One of the smartest and most sensible social scientists writing about journalism and the news is Michael Schudson. He has a piece in the Cuadernos de Información (N°19, 2006) which is published by the Communications Faculty at Santiago’s massive Pontificia Universidad Católica de Chile. It’s called The Anarchy of Events and the Anxiety of Story Telling.
Let’s be honest, with a headline like that you’re not going to click on the link.
Academic titles seem designed to put off general readers. OK, any readers. In case you think it all sounds horribly inaccessible, you couldn’t be more wrong. Here’s a brief excerpt:
Media critics often urge journalists to be more attuned to long-term social forces and less obsessed with the events of the past 24 hours. I admire long-form journalism, the analytical piece that takes a deeper look, but at the same time I believe the event-centered-ness of American journalism is one of its saving graces: events are one of the things that prevent both states and markets from taming and controlling the news.
Accessible, intelligent – worth reading.
I’m not one of the smartest social scientists etc., but it’s an old journalistic trope to imply authority by association, and you can’t blame me for trying.

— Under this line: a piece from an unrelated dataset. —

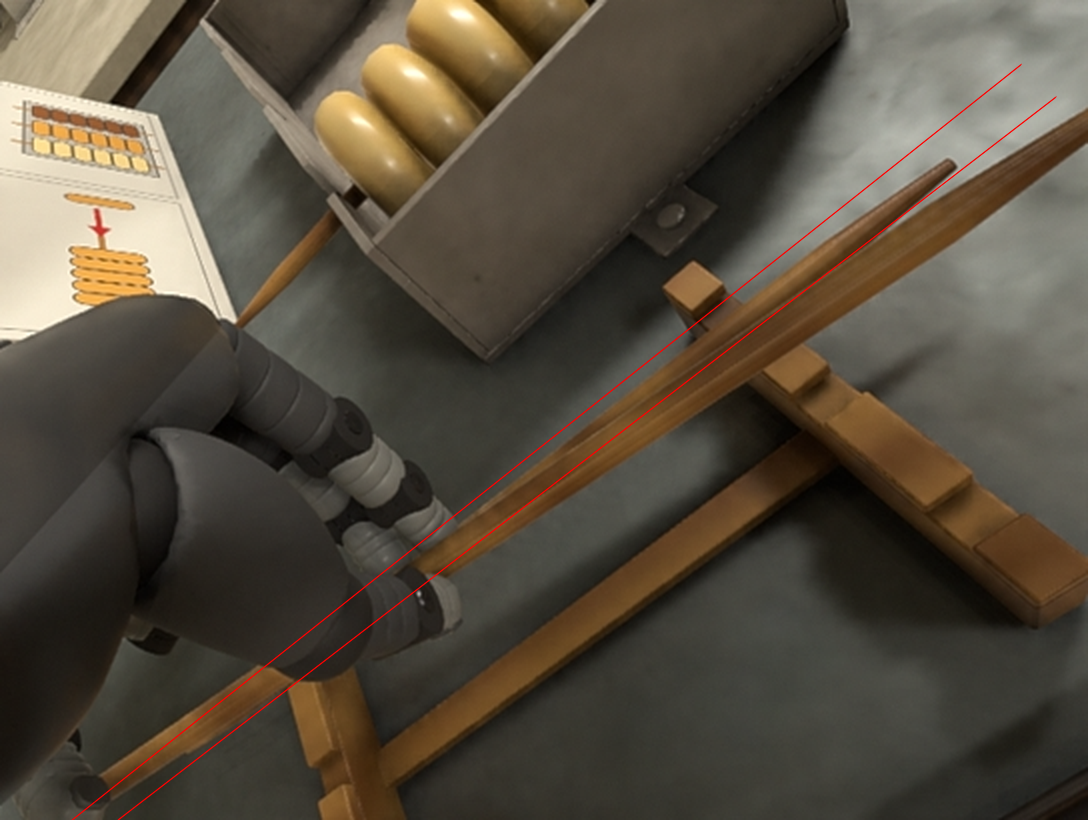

I also have in essay in that edition, defending journalism against the charge that it oversimplifies things, it’s got the equally populist title Time and Media reductionism.
Here’s a quick clip:
A quick look at a typical time use survey will give you a pretty good idea of what people are actually doing with themselves. Americans, for example, are engaged in TV-viewing for two hours and 38 minutes a day. Reading takes 23 minutes. Socialising takes up nearly 45 minutes a day, active leisure accounts for just 18 minutes. In case you wonder what happens at weekends, people do a lot more TV-watching, and a little more sports and socialising.
If we want people to consume more news, we have two broad opportunities to influence them in their free time: through their TV consumption or through their twenty minutes or so of time devoted to reading.
For people who don’t need the benefit of Google translate to read Spanish (not me I’m afraid), it’s beautifully laid out here in pdf format.